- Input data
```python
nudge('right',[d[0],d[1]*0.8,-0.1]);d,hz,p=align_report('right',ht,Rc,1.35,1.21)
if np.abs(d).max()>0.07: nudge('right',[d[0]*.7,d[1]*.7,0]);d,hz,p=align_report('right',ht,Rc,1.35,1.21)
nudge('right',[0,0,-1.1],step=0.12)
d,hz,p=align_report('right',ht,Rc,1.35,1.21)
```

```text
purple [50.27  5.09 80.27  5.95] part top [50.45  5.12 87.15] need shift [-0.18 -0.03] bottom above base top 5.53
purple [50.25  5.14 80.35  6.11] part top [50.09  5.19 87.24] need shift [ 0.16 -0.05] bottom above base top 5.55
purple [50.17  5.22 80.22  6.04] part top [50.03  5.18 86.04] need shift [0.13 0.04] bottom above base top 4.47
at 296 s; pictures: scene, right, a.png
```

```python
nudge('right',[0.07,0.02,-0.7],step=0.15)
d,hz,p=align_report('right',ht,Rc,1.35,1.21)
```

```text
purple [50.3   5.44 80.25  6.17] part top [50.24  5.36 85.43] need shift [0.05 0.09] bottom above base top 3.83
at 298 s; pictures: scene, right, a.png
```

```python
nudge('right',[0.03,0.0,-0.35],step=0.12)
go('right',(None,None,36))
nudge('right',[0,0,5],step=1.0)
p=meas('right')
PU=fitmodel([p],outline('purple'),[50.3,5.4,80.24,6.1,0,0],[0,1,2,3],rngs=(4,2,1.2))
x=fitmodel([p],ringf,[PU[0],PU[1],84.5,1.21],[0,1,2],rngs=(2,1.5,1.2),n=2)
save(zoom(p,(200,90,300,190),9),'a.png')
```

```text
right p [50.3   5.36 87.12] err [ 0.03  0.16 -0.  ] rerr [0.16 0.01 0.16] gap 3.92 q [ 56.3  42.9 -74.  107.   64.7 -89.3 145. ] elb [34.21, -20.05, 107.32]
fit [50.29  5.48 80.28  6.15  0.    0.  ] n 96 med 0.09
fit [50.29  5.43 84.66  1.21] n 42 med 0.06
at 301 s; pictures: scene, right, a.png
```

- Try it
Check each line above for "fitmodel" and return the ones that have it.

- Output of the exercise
PU=fitmodel([p],outline('purple'),[50.3,5.4,80.24,6.1,0,0],[0,1,2,3],rngs=(4,2,1.2))
x=fitmodel([p],ringf,[PU[0],PU[1],84.5,1.21],[0,1,2],rngs=(2,1.5,1.2),n=2)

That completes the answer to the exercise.